Duplicate Submission

A claim submitted to multiple registries is not an attack — it's expected behavior. Registries SHOULD deduplicate by claim signature (identical sig values represent the same claim). A claim's identity is its signature.

Metadata and Data Protection

PII in Metadata

The metadata field is an arbitrary JSON object up to 4 KB. The protocol requires that metadata MUST NOT contain PII (see 03 — Claim Format). However, this is a normative requirement with no technical enforcement — the protocol cannot inspect or reject specific metadata content.

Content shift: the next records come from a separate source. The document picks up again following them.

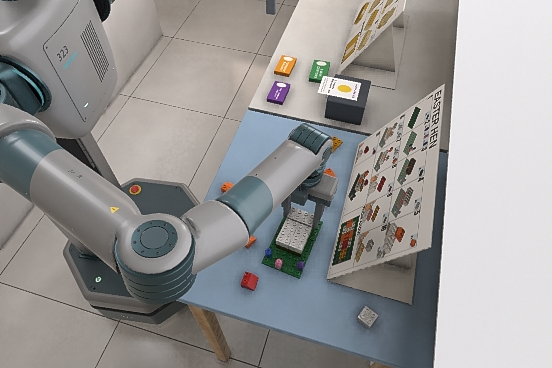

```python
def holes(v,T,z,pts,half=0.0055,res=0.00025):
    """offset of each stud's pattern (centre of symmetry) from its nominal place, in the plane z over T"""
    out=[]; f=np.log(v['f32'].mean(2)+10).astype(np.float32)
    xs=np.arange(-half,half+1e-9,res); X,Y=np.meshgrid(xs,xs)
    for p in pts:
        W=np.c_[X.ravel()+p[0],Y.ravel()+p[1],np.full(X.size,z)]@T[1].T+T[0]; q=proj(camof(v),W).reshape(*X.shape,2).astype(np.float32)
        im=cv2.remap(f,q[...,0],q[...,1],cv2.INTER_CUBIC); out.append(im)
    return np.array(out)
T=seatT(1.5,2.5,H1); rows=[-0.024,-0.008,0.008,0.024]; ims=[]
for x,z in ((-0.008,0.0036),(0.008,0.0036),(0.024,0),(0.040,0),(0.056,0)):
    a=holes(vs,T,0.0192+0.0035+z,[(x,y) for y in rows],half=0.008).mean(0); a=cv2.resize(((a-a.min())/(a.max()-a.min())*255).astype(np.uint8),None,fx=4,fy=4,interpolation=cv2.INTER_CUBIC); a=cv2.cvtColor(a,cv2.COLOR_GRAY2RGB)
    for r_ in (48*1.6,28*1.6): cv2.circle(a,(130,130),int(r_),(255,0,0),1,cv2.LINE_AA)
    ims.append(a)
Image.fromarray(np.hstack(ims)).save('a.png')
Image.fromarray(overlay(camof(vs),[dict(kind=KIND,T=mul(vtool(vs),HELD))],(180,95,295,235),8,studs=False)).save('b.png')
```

A domain that includes personal data in metadata (e.g., email addresses, names, phone numbers) is non-conformant, but the resulting claim is still cryptographically valid and will pass signature verification.

Immutability and Erasure

Claims are immutable by design. The Ed25519 signature covers the entire payload including metadata. Modifying or redacting any field — including metadata — invalidates the signature.

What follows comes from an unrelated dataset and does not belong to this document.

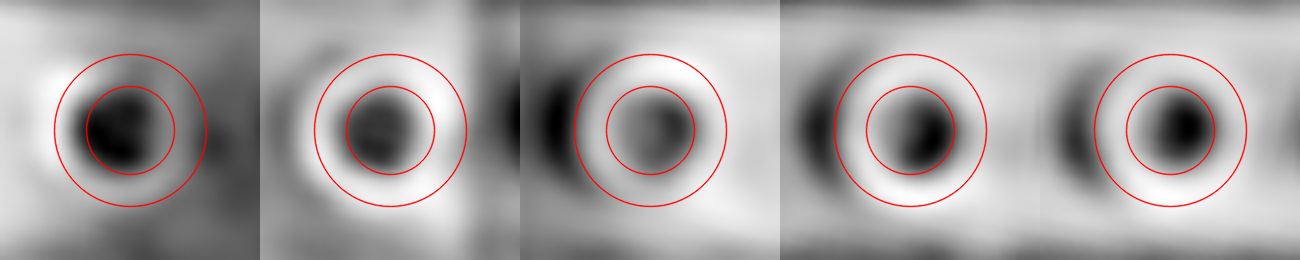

This creates a tension with data protection frameworks that provide a right to erasure (e.g., GDPR Article 17, CCPA). If PII enters a signed claim:

  • The claim cannot be modified without breaking the signature.
  • Deleting the claim from a registry removes it from that index but does not affect copies held by other registries or verifiers.

Mitigations:

  • Domains bear sole responsibility for ensuring no personal data enters claim payloads. This is an operational control, not a protocol-level guarantee.
  • Registries facing erasure requests for claims containing PII SHOULD remove the claim from their index and note the removal reason. The underlying signature remains mathematically valid but the claim is no longer served.
  • Verifiers SHOULD NOT cache claim metadata beyond their operational needs.
  • The strongest mitigation is prevention: domains SHOULD validate metadata content before signing, and SHOULD implement automated checks that reject PII patterns (email addresses, phone numbers, government ID formats) at claim creation time.